There’s just one thing, at the end of the episode, that seems to challenge our hypothesis, and to this we must now turn our full attention.
14.4. Proper Names
The bravoes mention the name of Don Rodrigo and “The effect of that name on Don Abbondio’s mind was like a flash of lightning in the middle of the storm at night, which illuminates one’s surroundings confusedly for a moment, and makes them more terrifying than before” (p. 34). Confronted with this power of the name, it has to be said that, of all the flatus vocis that we cannot trust, proper names, because of their indexical nature, take on a particular status which makes them cognate with symptoms or visual signs.
The novelist must certainly have faith in proper names, to identify his characters without ambiguity.

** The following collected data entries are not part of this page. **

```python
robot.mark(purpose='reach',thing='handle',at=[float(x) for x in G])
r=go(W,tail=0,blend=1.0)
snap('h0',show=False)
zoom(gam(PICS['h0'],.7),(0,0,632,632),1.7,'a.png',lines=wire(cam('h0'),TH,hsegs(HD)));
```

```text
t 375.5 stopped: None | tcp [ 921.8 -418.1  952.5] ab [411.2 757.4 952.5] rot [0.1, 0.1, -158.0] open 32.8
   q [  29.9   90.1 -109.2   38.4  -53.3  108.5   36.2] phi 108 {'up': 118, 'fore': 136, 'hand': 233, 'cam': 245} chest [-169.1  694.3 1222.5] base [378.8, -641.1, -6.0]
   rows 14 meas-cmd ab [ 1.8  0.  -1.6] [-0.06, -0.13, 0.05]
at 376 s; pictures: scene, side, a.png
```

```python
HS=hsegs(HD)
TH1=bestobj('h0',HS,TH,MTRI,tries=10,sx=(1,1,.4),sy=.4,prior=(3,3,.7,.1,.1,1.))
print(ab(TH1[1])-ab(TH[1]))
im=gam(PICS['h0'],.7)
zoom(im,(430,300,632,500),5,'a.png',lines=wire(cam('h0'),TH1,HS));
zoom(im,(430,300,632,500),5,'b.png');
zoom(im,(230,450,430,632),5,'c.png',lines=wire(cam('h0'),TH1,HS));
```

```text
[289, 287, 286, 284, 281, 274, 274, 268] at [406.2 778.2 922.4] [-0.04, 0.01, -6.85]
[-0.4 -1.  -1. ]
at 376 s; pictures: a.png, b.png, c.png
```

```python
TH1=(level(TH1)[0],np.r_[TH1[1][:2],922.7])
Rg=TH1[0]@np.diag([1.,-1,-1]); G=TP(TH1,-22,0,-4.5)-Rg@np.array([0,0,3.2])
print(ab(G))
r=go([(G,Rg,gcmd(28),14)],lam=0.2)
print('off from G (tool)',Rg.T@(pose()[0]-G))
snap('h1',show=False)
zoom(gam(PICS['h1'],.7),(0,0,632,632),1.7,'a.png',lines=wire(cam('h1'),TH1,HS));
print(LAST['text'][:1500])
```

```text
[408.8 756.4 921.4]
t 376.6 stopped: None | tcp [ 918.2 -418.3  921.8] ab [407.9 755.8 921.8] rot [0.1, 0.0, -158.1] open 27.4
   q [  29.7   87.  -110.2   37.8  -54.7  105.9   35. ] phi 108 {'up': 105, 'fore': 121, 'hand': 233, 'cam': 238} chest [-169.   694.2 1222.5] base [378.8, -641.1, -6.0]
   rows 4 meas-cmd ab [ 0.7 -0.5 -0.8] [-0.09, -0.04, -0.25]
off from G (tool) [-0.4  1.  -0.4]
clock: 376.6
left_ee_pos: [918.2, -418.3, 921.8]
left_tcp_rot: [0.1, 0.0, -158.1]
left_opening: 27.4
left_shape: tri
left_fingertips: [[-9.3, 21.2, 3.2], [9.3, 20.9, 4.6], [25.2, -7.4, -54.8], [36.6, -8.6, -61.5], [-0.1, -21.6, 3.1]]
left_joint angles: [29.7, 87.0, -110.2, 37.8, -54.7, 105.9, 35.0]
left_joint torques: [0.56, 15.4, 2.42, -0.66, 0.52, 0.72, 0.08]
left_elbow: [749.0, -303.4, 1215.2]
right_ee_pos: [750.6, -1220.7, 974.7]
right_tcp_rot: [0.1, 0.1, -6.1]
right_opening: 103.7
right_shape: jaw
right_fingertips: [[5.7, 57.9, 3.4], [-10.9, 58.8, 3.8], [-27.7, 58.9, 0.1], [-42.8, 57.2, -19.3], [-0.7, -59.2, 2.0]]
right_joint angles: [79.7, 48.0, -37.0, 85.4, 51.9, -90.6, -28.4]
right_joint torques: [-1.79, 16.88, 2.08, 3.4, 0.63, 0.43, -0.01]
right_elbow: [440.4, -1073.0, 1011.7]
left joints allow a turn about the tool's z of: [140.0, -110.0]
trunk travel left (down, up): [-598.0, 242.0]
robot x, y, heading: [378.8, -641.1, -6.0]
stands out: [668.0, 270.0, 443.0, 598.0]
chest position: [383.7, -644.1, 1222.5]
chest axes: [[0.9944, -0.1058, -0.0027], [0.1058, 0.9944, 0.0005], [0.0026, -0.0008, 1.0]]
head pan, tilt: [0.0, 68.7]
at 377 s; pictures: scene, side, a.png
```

Now it appears that when he needs these indispensable labels, for Renzo, Lucia, Agnese, Tonio, or Donna Prassede, Manzoni makes the most neutral choices possible, dipping into the liturgical calendar or into the Scriptures,
For the historical characters in the background, he uses the names that history obliges him to use (Federigo, Ambrogio Spinola, Ferrer), but for the most part he could not be more careful about using as few surnames and place names as he can, resulting in the great abundance of asterisks that we are all familiar with, and the unrevealing antonomasias like “the Signora,” arriving finally at that masterpiece of reticence that is the name of the Unnamed, written with a lower case initial in the original no less.
In other words, Manzoni has the same reluctance to divulge names that Renzo demonstrates at the inn in the presence of the pseudo-Ambrogio Fusella. And he does not appear to do so merely in obedience to the rules of the genre. He seems to lack faith in names because he realizes that, even regarding names, the chronicles, which speak of facts, are ambiguous, so much so that we do not even know what the correct name is of the man who was the first bearer of the contagion, and we have to choose between two, both of which are probably false. And when havoc has been wreaked upon real names (as in the case of the name of Giangiacomo Mora), an image that does not correspond to reality has attached itself to the label, connoting in infamous fashion a name that ought by rights to evoke feelings of pity.